Could your old septic tank be driving a growth in antimicrobial resistant bacteria?

It’s possible, say the authors of a University of Georgia study that identified aging sewer lines and septic systems as the primary drivers of antibiotic resistant bacteria contamination in their samples.

This finding flips the script on the assumption that agriculture runoff or treated wastewater outflows are the main ways antibiotic resistant bacteria are introduced to water systems.

The paper, which was published recently in Water Research, compared water samples that had high levels of antibiotic resistant genes (ARGs) to land use, sewer and septic systems data to determine the source of contamination.

Antibiotic resistance continues to be a major threat to human health. The Centers for Disease Control and Prevention first sounded the alarm to the threat of antimicrobial resistance in 2013, two years later, the World Health Organization issued guidance to combat antimicrobial resistance using a One Health framework that considers the intersecting impacts that humans, animals and the environment have on each other.

In that vein, scientists have been paying close attention to the ways that human and animal waste enters watersheds, which can be a breeding ground for antimicrobial resistant bacteria.

“There was some recent work out of the USDA in Athens showing that there were widespread antibiotic resistant pathogens in the local streams, so I grew interested in understanding where that was coming from, was it run off from agriculture, either cattle farms in the area or poultry houses, or whether it might be linked to human wastewater,” said senior author Elizabeth Ottesen, an associate professor of microbiology in UGA’s Franklin College of Arts & Sciences.
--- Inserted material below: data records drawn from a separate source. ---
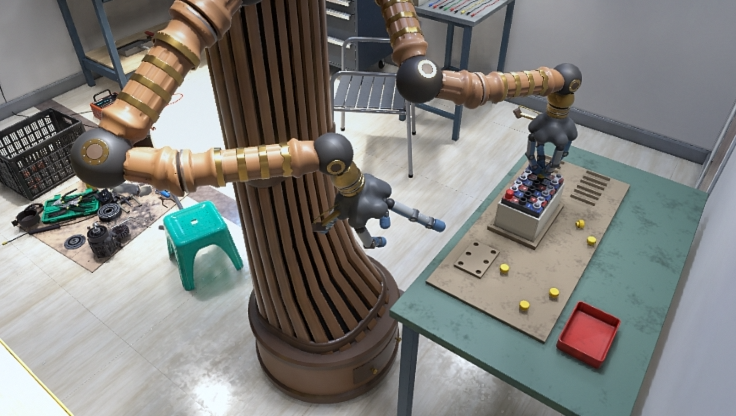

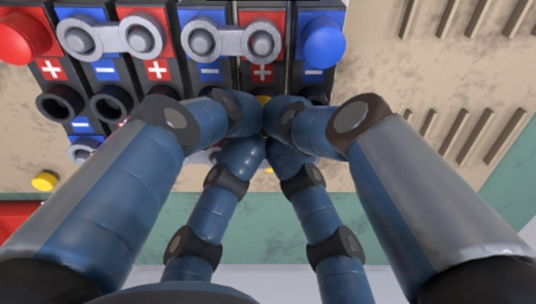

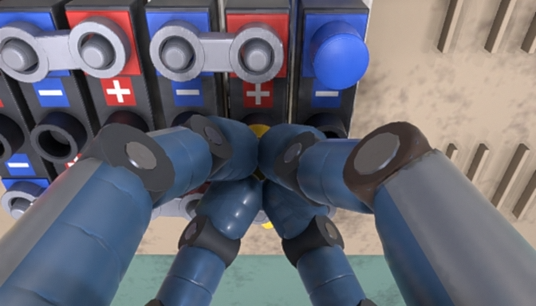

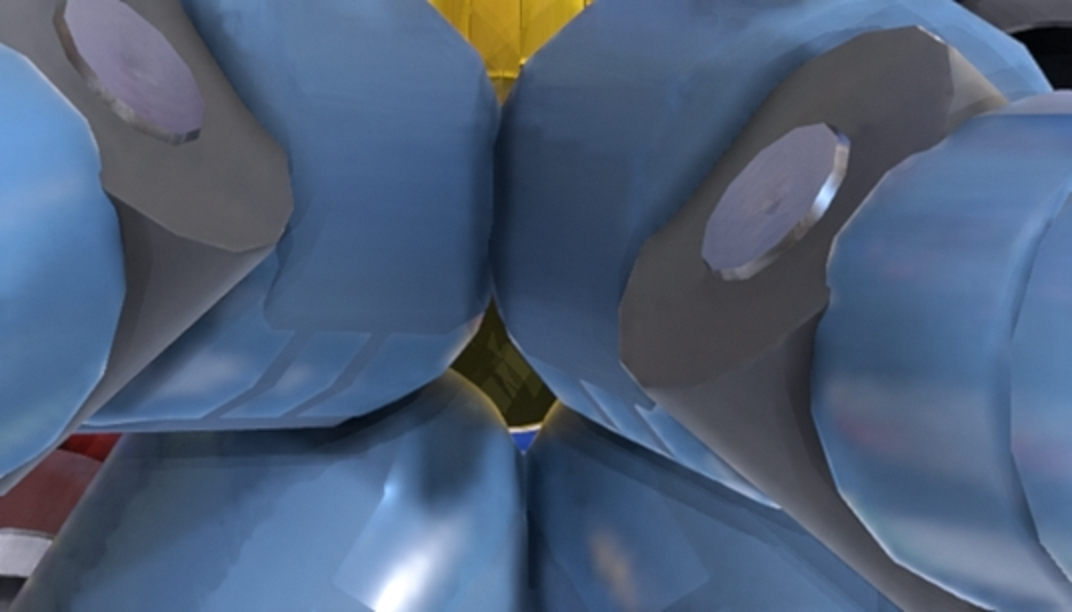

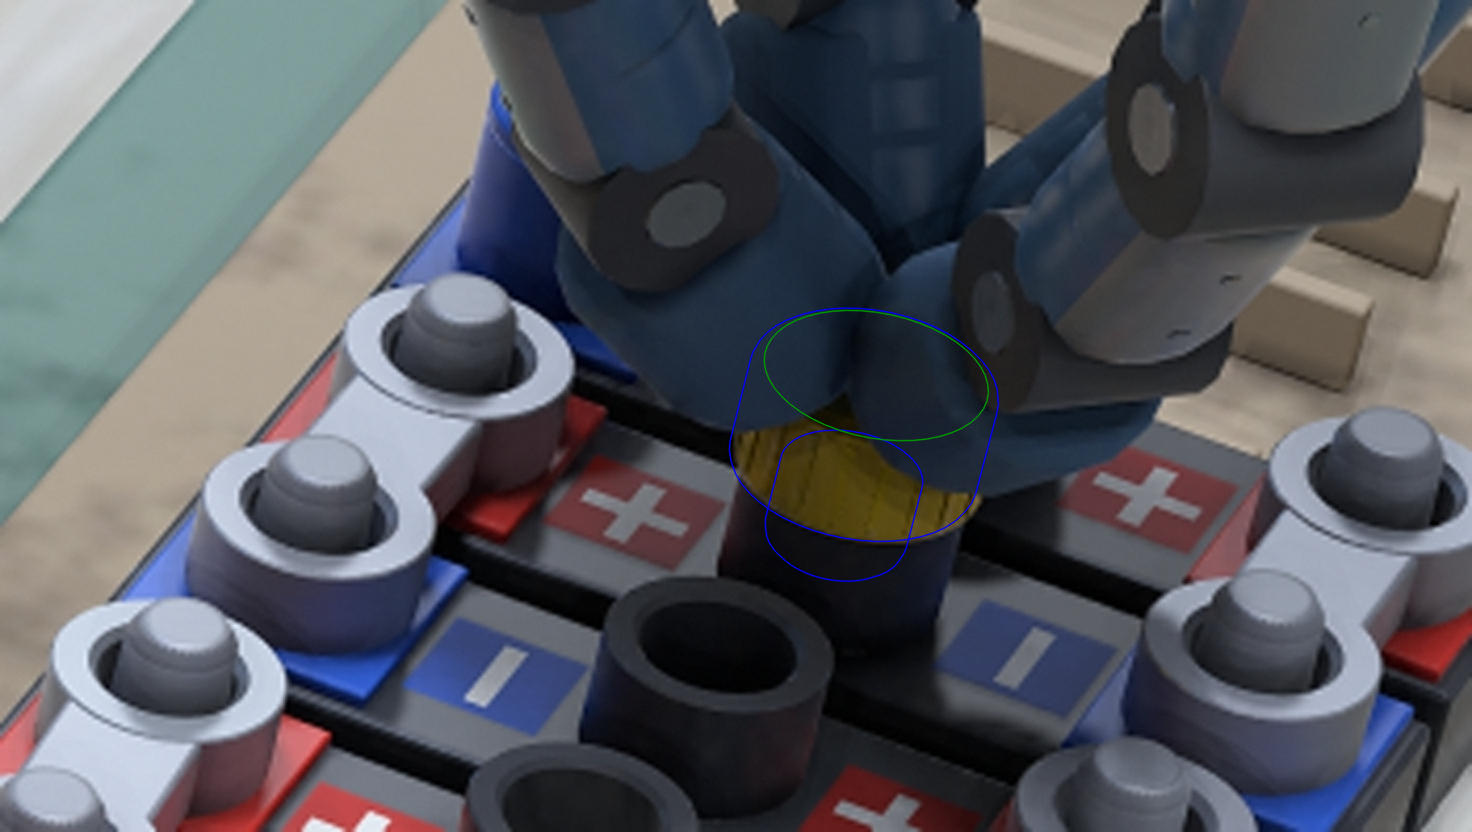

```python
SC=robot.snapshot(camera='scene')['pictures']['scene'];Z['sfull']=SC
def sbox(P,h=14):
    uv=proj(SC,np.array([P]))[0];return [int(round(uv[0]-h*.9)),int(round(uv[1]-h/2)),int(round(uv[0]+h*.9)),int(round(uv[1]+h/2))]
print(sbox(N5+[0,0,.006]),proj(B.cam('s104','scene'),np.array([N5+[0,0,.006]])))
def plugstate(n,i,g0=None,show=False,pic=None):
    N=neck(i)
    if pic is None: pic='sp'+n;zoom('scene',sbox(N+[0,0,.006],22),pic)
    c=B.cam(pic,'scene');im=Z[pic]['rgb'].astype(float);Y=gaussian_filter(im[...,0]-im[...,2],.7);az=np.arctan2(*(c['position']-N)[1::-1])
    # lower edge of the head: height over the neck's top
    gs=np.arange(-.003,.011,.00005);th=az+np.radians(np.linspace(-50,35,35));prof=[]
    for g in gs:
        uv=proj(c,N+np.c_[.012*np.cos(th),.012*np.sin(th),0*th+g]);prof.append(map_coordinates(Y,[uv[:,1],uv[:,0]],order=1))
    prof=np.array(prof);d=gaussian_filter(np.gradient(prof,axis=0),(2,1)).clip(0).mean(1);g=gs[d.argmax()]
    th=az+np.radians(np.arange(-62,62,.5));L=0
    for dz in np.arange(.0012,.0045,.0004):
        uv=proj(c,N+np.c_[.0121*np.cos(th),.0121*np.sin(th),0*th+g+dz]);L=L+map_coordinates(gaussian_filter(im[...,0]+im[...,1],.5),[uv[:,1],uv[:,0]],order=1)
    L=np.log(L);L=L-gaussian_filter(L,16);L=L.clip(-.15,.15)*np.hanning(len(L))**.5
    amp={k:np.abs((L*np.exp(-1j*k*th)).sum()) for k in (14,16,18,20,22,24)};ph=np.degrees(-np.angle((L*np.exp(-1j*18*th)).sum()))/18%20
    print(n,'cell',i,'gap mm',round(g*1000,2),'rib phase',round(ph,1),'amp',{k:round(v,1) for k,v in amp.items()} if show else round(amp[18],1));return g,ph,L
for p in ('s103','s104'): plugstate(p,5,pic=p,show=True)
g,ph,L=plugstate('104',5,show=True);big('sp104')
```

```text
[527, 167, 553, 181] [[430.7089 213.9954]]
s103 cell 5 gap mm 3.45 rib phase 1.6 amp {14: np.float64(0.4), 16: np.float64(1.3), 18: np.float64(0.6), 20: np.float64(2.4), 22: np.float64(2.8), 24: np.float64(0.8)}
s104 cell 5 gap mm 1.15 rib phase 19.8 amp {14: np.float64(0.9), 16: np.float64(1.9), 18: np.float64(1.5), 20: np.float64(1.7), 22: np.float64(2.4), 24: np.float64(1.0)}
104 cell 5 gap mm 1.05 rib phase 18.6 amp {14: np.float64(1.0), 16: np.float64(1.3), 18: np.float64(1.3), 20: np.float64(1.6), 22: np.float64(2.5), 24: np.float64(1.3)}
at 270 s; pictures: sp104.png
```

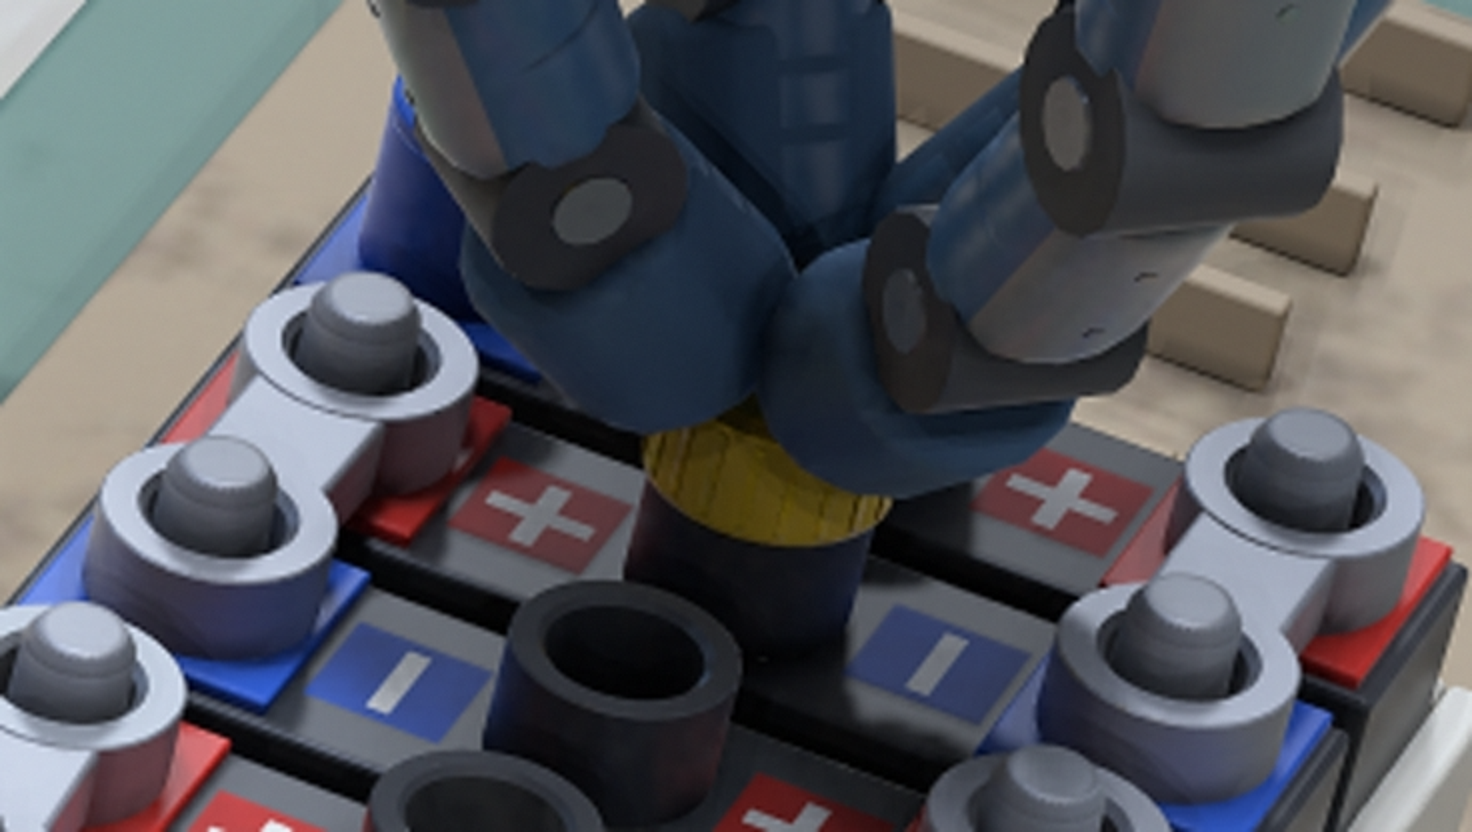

Ottesen and a team of scientists from UGA, including the College of Public Health and the Odum School of Ecology, the U.S. Department of Agriculture and volunteers from the Upper Oconee Watershed Network collected nearly 1,000 stream samples from 115 sites over 5 years. Then, the samples were analyzed to determine the amount of human and animal fecal waste and ARGs present in them.

“Our initial assumption was that the primary source of human fecal contamination would be incomplete processing of wastewater at the wastewater treatment plant because most of the discussion around human sources of antimicrobial resistance in waters has really focused on wastewater treatment outflows,” she said.